Figure 3

Imp-L2 binds Dilp2 and counteracts its activity. (a,b) Antibody staining of larval brains with an Imp-L2 antibody (green). (a) Specific neurons of both brain hemispheres, the subesophageal ganglion region (gray arrow) and the corpora cardiaca (white arrow) express Imp-L2 protein. The corpora allata are innervated by Imp-L2 expressing axons. White arrowheads mark the Dilp-producing m-NSCs. (b) In larvae carrying a dilp2-lacZ.nls transgene, co-staining with β-galactosidase and Imp-L2 antibodies reveals that the seven dilp-expressing m-NSCs also produce low levels of Imp-L2. (c) The size increase of arm-Gal4, UAS-dilp2 flies is dominantly enhanced by reducing Imp-L2 levels.
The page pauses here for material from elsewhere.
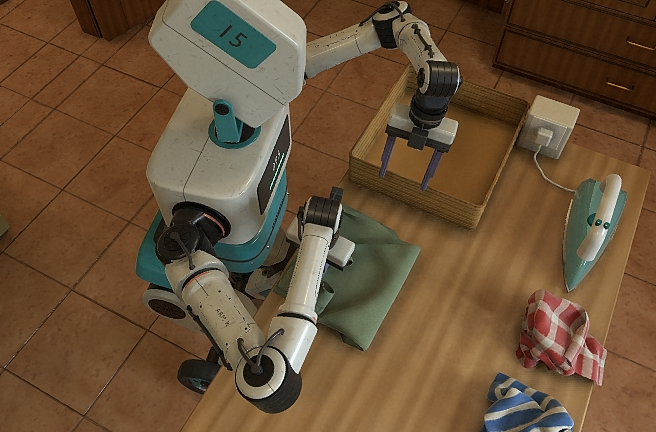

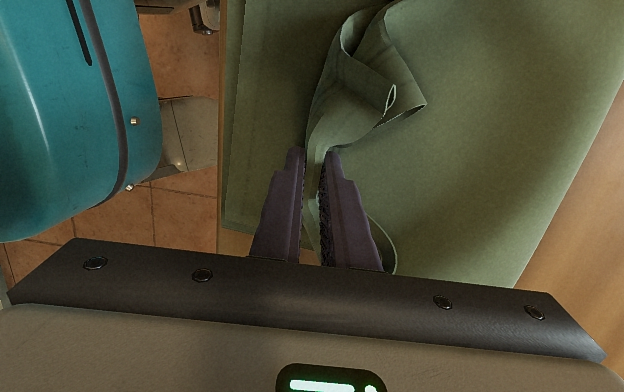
In an Imp-L2^-/- background, dilp2 overexpression results in lethality, which can be rescued by a copy of the Imp-L2 genomic rescue construct (GR). (d) Overexpression of dilp2 as well as of Imp-L2 at high levels by ppl-Gal4 causes lethality, whereas concomitant overexpression of dilp2 and Imp-L2 yields flies of wild-type size. The lacZ transgene was introduced to rule out a dosage effect of the UAS/Gal4-system. (e) Imp-L2 binds Dilp2. In-vitro-translated, ³⁵S-labeled wild-type (ImpL2-IVT, about 32 kDa) or mutant (ImpL2^MG2-IVT, about 30 kDa) Imp-L2 (lane 1) was incubated with cell lysates of either non-transfected (lane 3) or stably transfected S2 cells expressing Flag-Dilp2 (lane 2). Imp-L2 could only be pulled down in the presence of Dilp2. The Imp-L2^MG2 mutation abolished Dilp2 binding. Genotypes in (c): 'Imp-L2^+/-' Imp-L2^Def42/+; 'Imp-L2^-/-' Imp-L2^Def42/Imp-L2^Def20; 'Imp-L2^-/-, GR' Imp-L2^Def42/Imp-L2^Def20, GR-57; 'control' (black bar) arm-Gal4, UAS-GFP. P-values were determined using unpaired Student's t-test (n = 40, except for bars 1–3 in (c): bar 1, n = 31; bars 2 and 3, n = 17). Error bars represent s.d.